WhoKnows2346 · 04/12/2022 19:13

I feel for you and totally understand. My DH can get it so wedding sometimes. To the point I now send him links to what I want. One year I had told him exactly what purfume I wanted and what I opened was something his mum and her friends would've worn. So I said laughingly , 'That's nice, still got the receipt??' I had had enough of in the end being very direct and still not getting what I had asked for. So that's what I suggest you do, 'That's lovely, still got the receipt?' Tell him that you just can't see yourself wearing it and you don't want to waste the money he's spent so something that is going to get pushed at the back of the drawer. Unfortunately, I have a friend whose husband bought a wrong sized bra and when she suggested changing it, he got sulky, so every now and then she has to wear the damn thing that makes it look as though she has 4 boobs.

NDMum · 04/12/2022 19:25

24° is nothing to brag about 😂

Ahhbiscuits · 04/12/2022 19:28

I’ve not RTFT so apologies if this is repeated - but you know this is now featured on The Sun website?

Shewhomustbeobeyed1 · 04/12/2022 19:29

I’m astounded and amazed in equal parts. Pls attach whichever adjective you find fits the bullet point:

• that it’s only 5 Dec and he’s already done his shopping - total kudos to him 👏🏻👏🏻
• that you’ve already opened the box and couldn’t have waited 😳 what a shame
• that you would even consider saying something like - “what were you thinking?”when he has gone to the trouble of using a website he knows you like.

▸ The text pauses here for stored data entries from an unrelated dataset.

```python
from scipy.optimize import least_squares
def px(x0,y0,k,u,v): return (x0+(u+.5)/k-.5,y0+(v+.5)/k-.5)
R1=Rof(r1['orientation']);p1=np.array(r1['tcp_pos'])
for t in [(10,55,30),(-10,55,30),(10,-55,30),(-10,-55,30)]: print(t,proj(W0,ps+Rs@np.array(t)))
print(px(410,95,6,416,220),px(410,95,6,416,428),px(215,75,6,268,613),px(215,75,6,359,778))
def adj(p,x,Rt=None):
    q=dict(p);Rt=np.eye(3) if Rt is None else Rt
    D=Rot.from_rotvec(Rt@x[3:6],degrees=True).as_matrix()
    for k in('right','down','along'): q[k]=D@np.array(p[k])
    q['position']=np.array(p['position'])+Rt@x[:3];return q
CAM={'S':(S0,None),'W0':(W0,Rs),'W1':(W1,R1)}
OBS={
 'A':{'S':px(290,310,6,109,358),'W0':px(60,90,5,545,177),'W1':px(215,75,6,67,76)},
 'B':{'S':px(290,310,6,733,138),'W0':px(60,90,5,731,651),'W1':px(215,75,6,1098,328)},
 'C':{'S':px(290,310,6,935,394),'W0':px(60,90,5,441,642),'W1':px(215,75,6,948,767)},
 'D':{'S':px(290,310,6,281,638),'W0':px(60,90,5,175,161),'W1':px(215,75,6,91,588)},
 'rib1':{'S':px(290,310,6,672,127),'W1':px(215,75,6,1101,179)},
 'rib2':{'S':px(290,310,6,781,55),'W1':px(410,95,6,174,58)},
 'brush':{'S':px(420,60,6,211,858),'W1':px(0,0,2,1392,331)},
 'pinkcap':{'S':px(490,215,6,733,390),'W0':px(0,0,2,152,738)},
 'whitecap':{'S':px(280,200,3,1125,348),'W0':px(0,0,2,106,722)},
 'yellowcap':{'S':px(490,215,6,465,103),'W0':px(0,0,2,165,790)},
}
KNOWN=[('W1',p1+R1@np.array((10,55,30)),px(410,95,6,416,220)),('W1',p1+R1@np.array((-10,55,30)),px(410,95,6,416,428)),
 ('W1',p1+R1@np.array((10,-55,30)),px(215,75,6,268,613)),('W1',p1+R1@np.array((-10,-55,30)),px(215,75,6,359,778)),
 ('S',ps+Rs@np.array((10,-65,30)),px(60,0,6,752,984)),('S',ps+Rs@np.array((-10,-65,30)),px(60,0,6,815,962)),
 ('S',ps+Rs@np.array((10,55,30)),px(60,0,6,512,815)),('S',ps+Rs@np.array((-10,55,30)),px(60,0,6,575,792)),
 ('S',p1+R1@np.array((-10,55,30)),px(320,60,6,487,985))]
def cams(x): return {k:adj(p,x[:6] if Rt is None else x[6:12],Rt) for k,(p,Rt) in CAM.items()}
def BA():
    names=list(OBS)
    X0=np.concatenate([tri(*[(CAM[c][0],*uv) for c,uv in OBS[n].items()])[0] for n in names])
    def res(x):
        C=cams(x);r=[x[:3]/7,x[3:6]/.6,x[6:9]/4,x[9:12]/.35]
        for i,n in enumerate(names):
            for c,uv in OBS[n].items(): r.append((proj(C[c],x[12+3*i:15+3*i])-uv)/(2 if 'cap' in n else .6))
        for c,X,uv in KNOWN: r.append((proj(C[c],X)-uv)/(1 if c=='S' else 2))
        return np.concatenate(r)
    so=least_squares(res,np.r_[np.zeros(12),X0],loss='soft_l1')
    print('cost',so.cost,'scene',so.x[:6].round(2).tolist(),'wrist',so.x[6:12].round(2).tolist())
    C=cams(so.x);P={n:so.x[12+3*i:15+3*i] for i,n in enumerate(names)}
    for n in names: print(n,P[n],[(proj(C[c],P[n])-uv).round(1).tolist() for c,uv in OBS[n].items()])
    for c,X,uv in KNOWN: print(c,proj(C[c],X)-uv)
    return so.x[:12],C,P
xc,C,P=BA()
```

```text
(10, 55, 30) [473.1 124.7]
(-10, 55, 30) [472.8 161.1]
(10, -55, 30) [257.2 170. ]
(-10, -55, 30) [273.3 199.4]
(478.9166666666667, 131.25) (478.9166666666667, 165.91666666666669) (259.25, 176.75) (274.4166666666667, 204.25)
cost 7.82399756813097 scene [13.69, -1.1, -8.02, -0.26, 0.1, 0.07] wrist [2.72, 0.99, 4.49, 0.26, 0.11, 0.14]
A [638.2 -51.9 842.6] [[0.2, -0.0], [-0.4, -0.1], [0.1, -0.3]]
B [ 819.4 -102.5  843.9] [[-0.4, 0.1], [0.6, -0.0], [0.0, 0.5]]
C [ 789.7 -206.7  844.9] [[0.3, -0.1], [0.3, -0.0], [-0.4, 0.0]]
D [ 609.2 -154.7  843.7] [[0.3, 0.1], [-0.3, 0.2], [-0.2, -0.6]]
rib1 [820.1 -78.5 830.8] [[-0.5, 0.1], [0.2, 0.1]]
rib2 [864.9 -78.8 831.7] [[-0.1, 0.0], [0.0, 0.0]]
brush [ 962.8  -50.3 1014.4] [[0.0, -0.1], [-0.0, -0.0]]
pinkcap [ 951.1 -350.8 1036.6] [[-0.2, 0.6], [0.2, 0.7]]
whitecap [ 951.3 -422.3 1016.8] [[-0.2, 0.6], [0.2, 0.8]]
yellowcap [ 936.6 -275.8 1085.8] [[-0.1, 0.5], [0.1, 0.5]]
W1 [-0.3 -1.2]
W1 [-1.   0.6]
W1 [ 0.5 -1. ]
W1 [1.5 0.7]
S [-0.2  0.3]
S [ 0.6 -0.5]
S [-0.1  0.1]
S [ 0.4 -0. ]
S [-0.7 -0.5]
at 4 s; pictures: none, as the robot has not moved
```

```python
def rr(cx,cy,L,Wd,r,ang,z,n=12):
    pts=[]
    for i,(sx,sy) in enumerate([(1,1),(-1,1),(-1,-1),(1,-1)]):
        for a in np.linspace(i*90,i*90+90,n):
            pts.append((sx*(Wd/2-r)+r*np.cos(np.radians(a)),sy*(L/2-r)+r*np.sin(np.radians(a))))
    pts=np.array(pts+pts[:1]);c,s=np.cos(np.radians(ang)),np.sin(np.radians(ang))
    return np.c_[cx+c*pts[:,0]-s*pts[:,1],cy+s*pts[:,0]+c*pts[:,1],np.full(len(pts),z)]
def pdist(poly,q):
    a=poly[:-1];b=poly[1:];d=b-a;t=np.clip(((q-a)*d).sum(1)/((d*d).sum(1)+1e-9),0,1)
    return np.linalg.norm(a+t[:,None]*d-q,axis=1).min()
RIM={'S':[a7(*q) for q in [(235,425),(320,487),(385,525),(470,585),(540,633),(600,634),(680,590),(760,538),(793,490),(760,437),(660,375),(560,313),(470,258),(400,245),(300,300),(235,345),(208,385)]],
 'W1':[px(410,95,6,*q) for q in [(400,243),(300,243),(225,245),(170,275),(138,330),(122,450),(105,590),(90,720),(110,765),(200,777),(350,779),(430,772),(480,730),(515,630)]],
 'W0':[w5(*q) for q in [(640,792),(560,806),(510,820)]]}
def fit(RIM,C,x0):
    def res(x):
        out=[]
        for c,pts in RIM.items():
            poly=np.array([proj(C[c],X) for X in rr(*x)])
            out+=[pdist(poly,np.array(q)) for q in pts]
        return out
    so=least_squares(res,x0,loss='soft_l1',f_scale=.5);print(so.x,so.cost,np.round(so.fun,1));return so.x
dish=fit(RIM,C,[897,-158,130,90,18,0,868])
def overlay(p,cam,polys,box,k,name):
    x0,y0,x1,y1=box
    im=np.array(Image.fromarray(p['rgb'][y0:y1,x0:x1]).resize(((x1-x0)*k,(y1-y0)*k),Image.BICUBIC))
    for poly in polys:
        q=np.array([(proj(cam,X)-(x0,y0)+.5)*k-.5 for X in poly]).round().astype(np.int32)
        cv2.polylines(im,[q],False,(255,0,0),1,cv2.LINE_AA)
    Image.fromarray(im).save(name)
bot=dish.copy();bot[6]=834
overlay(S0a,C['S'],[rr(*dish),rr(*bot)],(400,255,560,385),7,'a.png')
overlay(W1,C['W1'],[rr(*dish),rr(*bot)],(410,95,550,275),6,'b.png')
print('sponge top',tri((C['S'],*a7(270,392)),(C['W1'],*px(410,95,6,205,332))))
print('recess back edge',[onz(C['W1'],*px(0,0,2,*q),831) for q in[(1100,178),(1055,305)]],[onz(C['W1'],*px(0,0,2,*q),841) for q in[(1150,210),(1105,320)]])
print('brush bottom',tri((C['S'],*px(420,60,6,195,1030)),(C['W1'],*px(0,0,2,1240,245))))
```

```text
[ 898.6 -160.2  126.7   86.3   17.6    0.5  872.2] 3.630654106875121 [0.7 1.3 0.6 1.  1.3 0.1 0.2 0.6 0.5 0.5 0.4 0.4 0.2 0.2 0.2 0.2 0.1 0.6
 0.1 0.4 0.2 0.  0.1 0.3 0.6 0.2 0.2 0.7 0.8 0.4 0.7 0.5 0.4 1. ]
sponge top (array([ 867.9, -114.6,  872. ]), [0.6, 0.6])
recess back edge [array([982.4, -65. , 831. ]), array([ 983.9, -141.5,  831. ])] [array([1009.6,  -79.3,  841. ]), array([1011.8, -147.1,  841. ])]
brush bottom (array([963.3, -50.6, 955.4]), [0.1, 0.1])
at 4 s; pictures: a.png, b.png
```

However I’m a positive thinker and hope that you mean this as a joke

I am sure you won’t continue and spoil it. Have a lovely Christmas 🎄 away.

sammyjoanne · 04/12/2022 19:33

Sounds like the guy cant do right for doing wrong. Just have one rule, every birthday christmas anniversary have a set limit (with card) and adjust accordingly to whether your financial situation improves or declines each year. And discuss the likes and dislikes. Every year my hubby gets the DD1 and DD2 a calendar. usually something they like such as animals or space. DD1 is 3rd year uni and does not use them anymore, and DD2 is going to uni next year and is not bothered about having one now as her calendar year starts september too. So when he mentioned buying them the other day I told him, no more calendars lol.

MysteriousMonkey · 04/12/2022 19:36

I don't think you sound ungrateful and I know exactly what you mea, it can be difficult when you get hinks you really don't like from people you think know you.